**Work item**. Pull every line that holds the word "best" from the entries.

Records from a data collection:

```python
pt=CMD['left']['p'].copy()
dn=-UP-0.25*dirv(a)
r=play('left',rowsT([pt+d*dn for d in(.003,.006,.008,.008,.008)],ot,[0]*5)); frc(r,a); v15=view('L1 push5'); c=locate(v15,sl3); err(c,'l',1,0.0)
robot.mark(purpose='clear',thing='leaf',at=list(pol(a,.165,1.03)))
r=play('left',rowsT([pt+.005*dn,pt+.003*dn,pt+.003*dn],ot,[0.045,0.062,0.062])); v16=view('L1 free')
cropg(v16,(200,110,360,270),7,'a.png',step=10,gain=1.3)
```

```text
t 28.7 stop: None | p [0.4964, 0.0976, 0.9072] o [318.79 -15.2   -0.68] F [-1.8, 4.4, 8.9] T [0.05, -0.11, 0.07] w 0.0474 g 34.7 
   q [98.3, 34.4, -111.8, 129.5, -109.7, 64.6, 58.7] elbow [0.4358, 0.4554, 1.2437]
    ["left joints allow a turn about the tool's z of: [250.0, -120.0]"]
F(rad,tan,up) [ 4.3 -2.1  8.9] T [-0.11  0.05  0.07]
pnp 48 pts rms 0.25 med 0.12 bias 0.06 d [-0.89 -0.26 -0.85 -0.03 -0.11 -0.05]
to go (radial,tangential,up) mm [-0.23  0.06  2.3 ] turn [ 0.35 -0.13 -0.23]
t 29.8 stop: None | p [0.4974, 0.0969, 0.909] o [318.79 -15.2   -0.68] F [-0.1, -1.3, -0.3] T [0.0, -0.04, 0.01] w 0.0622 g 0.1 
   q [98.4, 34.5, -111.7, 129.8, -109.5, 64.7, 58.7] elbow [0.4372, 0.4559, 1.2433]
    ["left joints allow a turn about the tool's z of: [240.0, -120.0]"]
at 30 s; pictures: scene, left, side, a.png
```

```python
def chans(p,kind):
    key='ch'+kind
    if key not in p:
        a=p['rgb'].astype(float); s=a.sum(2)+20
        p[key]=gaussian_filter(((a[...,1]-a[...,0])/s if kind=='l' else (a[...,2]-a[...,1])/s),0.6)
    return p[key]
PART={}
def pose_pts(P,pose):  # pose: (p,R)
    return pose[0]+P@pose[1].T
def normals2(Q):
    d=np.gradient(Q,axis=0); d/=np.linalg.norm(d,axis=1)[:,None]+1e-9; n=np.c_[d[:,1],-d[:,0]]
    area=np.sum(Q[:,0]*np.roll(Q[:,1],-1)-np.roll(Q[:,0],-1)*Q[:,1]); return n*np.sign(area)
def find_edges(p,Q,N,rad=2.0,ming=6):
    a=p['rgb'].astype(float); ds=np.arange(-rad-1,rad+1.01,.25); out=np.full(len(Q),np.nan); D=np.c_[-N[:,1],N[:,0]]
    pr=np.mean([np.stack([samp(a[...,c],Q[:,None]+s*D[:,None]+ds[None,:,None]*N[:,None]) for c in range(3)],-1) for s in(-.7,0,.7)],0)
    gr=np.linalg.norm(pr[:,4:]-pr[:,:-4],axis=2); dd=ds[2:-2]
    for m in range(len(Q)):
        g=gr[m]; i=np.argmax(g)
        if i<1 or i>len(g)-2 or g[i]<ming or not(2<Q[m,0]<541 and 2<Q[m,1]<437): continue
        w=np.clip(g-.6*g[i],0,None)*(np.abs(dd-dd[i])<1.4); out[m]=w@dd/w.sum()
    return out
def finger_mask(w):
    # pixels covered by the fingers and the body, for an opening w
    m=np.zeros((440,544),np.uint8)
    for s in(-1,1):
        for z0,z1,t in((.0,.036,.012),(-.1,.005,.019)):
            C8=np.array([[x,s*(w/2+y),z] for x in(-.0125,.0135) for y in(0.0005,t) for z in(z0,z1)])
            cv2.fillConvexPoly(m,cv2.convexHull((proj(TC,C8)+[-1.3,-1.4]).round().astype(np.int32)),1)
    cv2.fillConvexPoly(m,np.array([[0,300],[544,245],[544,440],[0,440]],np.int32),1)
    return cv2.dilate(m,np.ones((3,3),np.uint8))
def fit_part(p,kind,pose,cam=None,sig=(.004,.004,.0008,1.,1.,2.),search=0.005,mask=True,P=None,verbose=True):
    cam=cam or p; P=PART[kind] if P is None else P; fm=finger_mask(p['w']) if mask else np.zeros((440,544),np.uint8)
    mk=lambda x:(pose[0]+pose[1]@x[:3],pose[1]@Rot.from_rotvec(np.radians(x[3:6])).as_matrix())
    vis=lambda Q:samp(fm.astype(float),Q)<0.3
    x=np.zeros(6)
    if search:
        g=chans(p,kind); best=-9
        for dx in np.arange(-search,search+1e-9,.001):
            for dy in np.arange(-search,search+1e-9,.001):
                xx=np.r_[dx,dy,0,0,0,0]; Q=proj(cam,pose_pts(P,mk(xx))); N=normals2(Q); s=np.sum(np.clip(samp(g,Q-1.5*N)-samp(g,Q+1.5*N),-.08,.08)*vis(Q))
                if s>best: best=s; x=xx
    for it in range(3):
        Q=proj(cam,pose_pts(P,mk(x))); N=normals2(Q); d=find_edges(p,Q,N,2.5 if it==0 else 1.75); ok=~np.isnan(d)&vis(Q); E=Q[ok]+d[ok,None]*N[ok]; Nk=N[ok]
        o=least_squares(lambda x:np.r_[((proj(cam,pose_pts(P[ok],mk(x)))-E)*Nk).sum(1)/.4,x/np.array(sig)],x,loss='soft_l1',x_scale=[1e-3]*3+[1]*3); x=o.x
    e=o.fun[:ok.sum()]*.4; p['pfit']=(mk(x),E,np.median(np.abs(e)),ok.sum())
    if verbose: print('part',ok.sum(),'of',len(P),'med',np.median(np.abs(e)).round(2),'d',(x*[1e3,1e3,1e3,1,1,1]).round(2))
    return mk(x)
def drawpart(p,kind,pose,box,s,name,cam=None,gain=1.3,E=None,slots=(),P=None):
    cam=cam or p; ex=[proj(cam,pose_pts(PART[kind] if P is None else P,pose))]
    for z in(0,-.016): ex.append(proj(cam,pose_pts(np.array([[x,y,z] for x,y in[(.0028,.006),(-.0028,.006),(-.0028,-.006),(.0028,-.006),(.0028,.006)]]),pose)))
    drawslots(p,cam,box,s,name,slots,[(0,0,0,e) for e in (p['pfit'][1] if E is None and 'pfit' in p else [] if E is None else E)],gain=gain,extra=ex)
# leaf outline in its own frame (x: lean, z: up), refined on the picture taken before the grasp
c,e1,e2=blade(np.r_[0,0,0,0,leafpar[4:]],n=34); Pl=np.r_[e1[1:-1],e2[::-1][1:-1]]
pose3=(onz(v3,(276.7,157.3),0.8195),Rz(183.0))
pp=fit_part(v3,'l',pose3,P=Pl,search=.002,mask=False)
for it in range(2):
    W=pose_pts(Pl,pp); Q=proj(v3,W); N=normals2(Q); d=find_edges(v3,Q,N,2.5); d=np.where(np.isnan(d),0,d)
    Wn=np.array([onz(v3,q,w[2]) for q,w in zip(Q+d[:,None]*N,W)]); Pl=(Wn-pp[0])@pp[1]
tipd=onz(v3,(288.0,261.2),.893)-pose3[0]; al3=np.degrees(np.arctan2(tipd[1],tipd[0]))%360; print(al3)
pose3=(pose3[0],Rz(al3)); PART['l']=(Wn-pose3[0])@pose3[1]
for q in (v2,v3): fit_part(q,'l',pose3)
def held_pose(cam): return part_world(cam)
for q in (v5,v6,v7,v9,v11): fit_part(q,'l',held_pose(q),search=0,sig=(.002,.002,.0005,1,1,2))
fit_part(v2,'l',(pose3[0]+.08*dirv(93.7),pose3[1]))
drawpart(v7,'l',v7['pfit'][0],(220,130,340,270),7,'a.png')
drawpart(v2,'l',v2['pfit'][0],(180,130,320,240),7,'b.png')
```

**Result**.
        g=chans(p,kind); best=-9
                if s>best: best=s; x=xx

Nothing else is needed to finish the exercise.